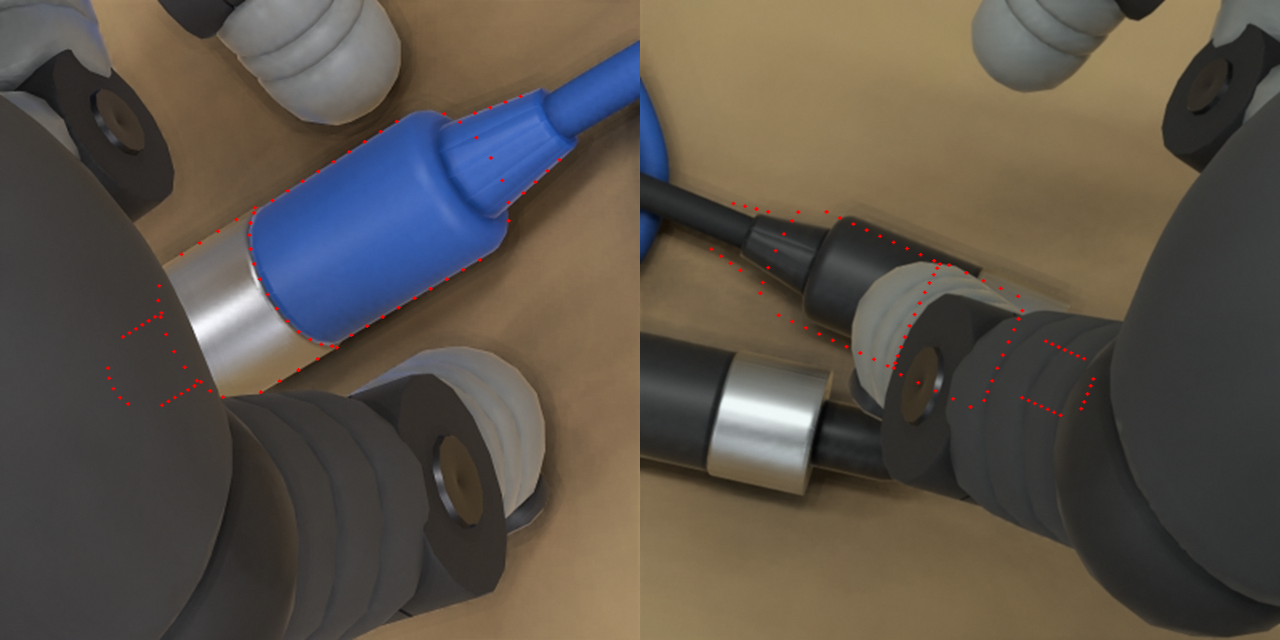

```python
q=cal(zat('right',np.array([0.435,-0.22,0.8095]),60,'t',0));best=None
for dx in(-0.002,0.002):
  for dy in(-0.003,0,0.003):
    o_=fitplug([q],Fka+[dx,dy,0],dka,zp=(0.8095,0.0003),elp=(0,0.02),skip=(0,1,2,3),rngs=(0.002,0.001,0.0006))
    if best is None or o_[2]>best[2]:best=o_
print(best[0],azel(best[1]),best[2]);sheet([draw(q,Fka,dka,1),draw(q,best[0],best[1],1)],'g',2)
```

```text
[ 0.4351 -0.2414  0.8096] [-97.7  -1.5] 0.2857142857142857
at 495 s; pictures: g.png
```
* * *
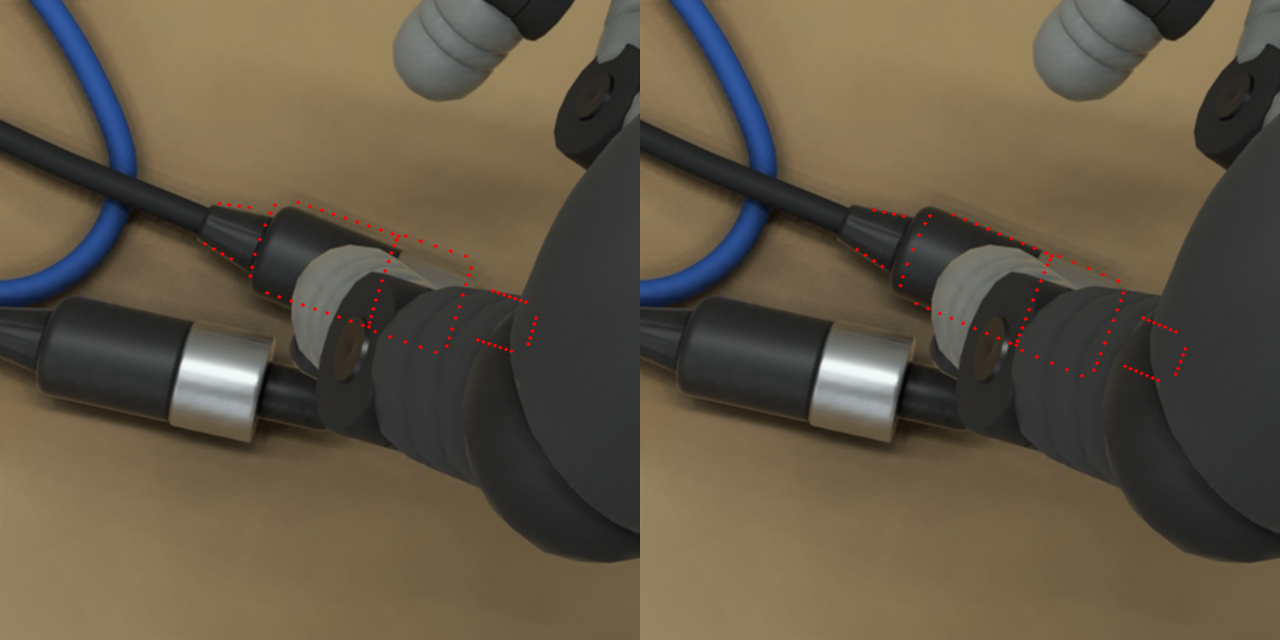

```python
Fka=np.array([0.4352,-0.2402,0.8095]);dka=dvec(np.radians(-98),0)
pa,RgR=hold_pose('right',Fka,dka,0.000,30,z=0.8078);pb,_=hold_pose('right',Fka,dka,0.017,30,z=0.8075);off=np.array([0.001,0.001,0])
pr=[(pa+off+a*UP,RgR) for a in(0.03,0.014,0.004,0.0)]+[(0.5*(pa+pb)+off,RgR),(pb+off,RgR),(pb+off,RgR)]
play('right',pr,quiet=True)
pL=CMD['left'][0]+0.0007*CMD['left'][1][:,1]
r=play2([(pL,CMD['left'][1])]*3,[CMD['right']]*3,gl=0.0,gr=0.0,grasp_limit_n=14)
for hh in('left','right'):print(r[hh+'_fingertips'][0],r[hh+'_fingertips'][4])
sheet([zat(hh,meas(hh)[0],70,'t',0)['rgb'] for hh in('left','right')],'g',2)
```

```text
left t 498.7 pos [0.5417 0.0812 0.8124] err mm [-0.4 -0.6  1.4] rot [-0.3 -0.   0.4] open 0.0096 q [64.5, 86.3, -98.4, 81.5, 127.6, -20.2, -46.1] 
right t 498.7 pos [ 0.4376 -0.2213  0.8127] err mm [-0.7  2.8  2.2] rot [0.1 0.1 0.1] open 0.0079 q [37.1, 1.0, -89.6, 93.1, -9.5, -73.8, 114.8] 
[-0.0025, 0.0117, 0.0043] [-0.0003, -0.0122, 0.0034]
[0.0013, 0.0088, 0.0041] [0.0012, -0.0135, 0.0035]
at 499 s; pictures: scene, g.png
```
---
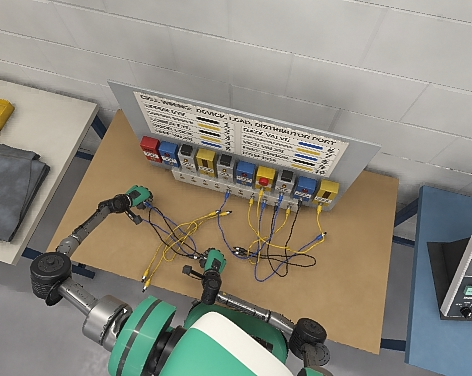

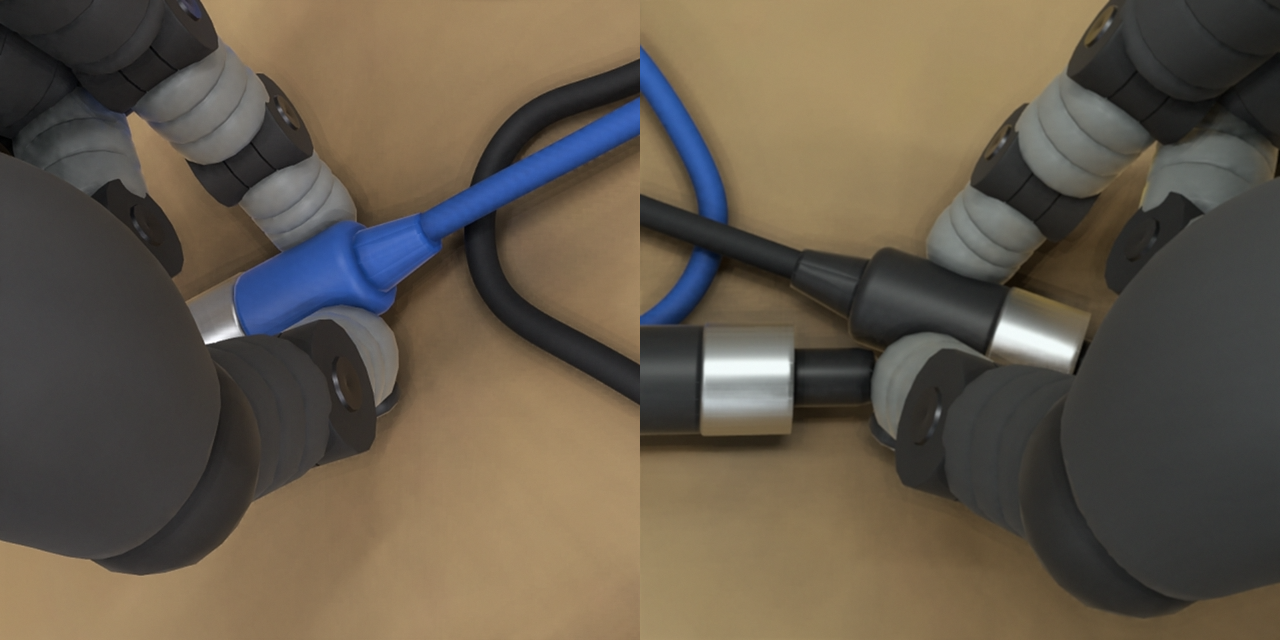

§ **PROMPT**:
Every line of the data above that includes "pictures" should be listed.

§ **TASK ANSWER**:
at 495 s; pictures: g.png
at 499 s; pictures: scene, g.png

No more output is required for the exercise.